The root cause is in DefaultReconnectPolicy.ts:

const DEFAULT_RETRY_DELAYS_IN_MS = [
  0,     // attempt 0: immediate — zero delay
  300,   // attempt 1: 300ms — zero jitter
  1200,  // attempt 2+: jitter added, but only Math.random() * 1_000
  2700, 4800, 7000, 7000, 7000, 7000, 7000,
];

nextRetryDelayInMs(context) {
  if (context.retryCount >= this._retryDelays.length) return null;
  const retryDelay = this._retryDelays[context.retryCount];
  if (context.retryCount <= 1) return retryDelay; // NO jitter on first 2 attempts
  return retryDelay + Math.random() * 1_000;       // only 0-1000ms jitter after that
}

The problems:

  1. Attempt 0 has 0ms delay — all clients reconnect instantly and simultaneously
  2. Attempt 1 has 300ms delay with no jitter — all clients retry again at exactly the same time
  3. Jitter is only 0-1000ms — for 650 clients, that's ~0.65 clients per millisecond hitting the server, which is not meaningful spread

We run self-hosted LiveKit (v1.9.12) with rooms of ~650 participants. We've had 5 production outages in 6 weeks where this pattern plays out:

  1. Server hits internal pressure (e.g., SDP renegotiation backlog, subscription binding timeout — see reconnecting when others pull track in the room livekit#4112)
  2. Server starts disconnecting participants
  3. All ~650 clients reconnect at 0ms (attempt 0) — 650 connections/second
  4. Server buckles under the reconnection load, disconnecting more participants
  5. Attempt 1 fires at 300ms — another 650 simultaneous reconnects
  6. Positive feedback loop → room collapses from 658 → 6 participants in ~30 seconds
  7. Participants that get pushed to the other node via Redis trigger the same cascade there

The reconnection storm is the amplifier that turns a degraded-but-recoverable state into a total collapse.

Describe the proposed solution

Add meaningful jitter starting from the very first reconnect attempt. When a server is struggling, spreading reconnections over 5-15 seconds instead of 0ms gives it time to recover.

Suggested change to DefaultReconnectPolicy:

const DEFAULT_RETRY_DELAYS_IN_MS = [
  2000,   // attempt 0: 2s base (was 0)
  3000,   // attempt 1: 3s base (was 300)
  5000,   // attempt 2: 5s base (was 1200)
  7000,   // attempt 3+: same as current
  7000, 7000, 7000, 7000, 7000, 7000,
];

nextRetryDelayInMs(context) {
  if (context.retryCount >= this._retryDelays.length) return null;
  const retryDelay = this._retryDelays[context.retryCount];
  // Jitter on ALL attempts, proportional to delay (±50%)
  const jitter = retryDelay * (Math.random() - 0.5);
  return Math.max(0, Math.round(retryDelay + jitter));
}

This would spread 650 clients' first reconnect attempt over a 1-3 second window (~220-650 clients/sec) instead of all at 0ms, and subsequent retries over proportionally wider windows.

The exact values are less important than the principles:

  • Every attempt should have jitter, including the first
  • Jitter should scale with the delay, not be a fixed 0-1000ms
  • The first attempt should not be 0ms — even 1-3 seconds of spread prevents the thundering herd

Alternatives considered

1. Custom reconnectPolicy in application code (our current workaround)

We can pass a custom reconnectPolicy in RoomOptions to add jitter ourselves.
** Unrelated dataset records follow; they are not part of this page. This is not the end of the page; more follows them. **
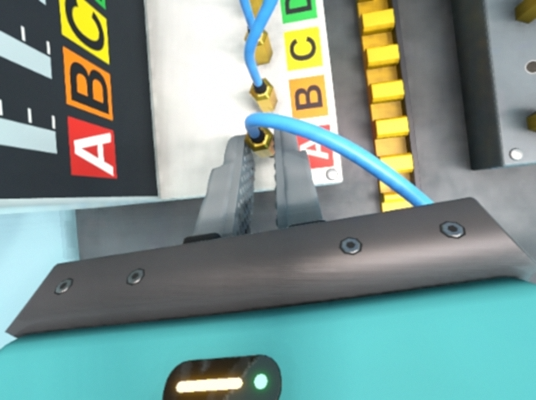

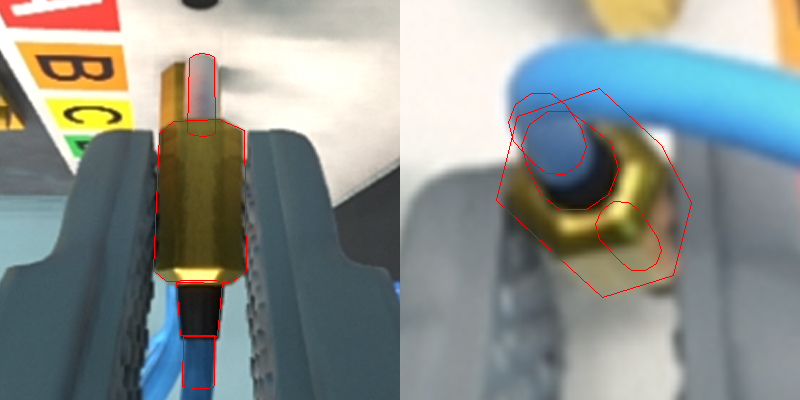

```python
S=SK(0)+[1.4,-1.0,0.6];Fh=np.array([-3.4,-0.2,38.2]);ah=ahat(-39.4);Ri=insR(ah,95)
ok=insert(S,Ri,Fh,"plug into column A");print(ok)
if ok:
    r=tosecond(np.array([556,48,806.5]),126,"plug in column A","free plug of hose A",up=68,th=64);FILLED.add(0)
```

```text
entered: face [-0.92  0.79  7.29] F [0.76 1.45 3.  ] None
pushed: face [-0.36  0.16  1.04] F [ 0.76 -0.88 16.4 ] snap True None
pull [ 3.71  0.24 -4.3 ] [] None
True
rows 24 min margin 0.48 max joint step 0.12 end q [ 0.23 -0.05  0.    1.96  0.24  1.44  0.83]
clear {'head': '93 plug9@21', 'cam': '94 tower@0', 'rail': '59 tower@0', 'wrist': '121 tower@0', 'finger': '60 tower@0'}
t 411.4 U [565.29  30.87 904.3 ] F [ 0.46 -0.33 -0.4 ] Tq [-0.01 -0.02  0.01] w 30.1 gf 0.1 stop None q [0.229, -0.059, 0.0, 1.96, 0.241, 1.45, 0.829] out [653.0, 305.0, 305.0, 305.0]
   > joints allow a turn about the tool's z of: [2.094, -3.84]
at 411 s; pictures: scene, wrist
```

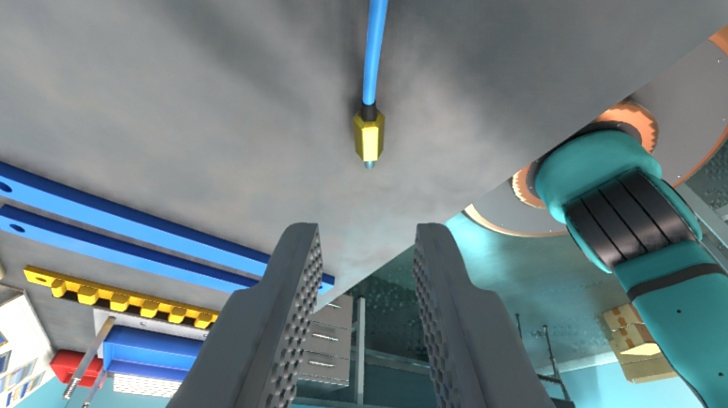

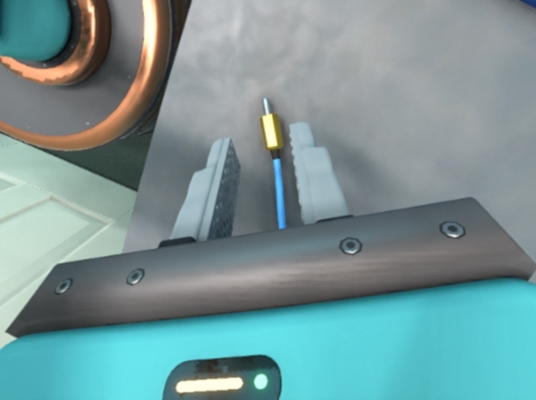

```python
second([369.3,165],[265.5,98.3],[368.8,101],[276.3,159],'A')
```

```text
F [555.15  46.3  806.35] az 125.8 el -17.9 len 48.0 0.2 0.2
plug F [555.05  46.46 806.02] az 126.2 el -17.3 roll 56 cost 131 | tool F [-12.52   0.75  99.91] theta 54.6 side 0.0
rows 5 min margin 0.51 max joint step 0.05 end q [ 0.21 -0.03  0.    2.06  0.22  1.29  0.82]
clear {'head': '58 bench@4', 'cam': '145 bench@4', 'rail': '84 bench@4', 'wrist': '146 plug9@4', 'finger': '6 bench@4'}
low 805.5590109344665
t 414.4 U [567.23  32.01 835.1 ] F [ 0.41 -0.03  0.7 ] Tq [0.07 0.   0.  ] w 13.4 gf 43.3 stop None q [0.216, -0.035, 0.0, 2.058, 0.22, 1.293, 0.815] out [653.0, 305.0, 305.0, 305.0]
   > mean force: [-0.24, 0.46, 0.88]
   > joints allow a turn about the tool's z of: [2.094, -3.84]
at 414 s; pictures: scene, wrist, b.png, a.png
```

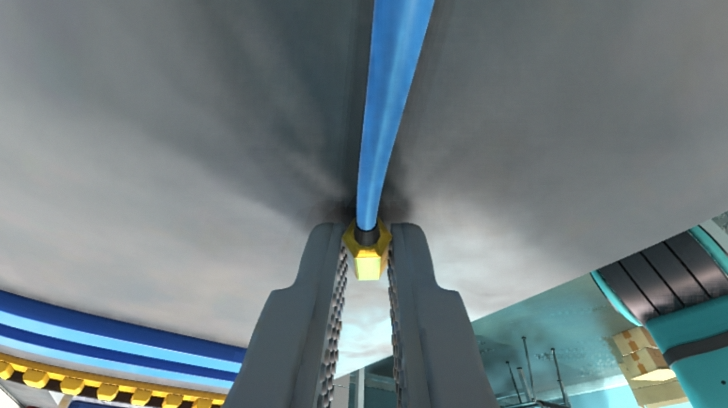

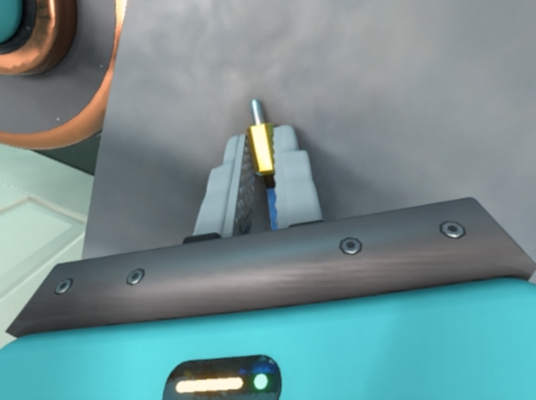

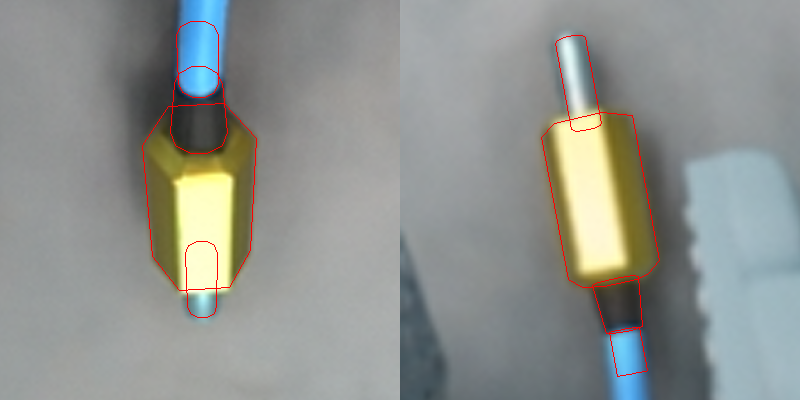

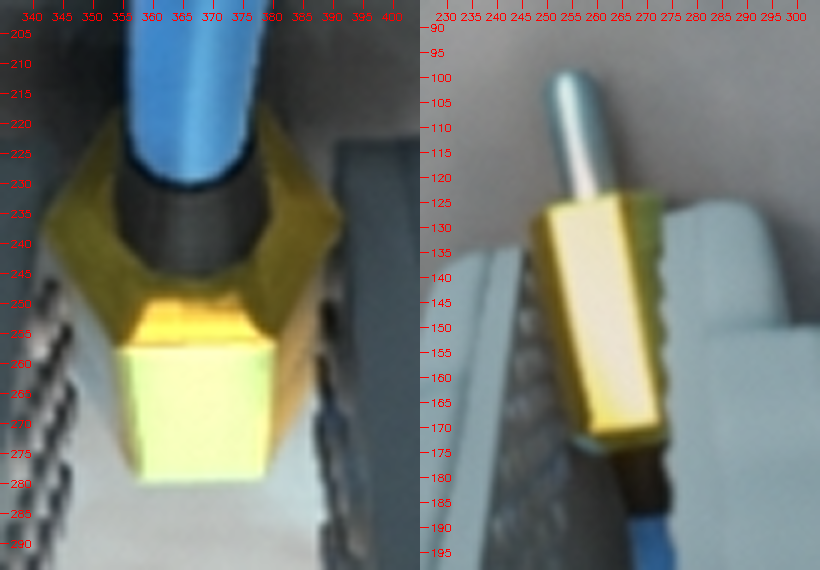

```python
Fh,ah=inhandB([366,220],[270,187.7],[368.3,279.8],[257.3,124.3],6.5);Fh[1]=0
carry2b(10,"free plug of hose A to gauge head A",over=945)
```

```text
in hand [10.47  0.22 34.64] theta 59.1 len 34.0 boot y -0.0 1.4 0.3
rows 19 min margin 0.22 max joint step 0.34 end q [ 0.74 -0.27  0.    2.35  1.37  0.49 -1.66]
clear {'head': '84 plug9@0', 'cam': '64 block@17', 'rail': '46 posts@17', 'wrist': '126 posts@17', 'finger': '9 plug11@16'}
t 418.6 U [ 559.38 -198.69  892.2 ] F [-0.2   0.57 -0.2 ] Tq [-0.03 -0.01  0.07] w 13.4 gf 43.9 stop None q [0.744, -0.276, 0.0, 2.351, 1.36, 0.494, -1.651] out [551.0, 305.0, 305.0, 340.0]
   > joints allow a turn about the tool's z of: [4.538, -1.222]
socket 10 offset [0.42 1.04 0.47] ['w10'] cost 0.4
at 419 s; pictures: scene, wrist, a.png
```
This works, but:

  • The unsafe defaults still affect every other LiveKit deployment
  • Most self-hosters won't know they need this until they have their first large-room outage
  • The SDK should be safe by default at scale

2. Server-side reconnection backoff (livekit/livekit)

The server could stagger disconnect signals or add backoff to could not restart participant rejections. This would help but doesn't address the client-side thundering herd from network-level disconnects (where the server isn't choosing to disconnect clients).

3. Larger fixed jitter (e.g., Math.random() * 10_000)

Simpler but less elegant — a fixed 0-10s jitter would work for large rooms but adds unnecessary latency for small rooms or transient network blips where instant reconnection is appropriate.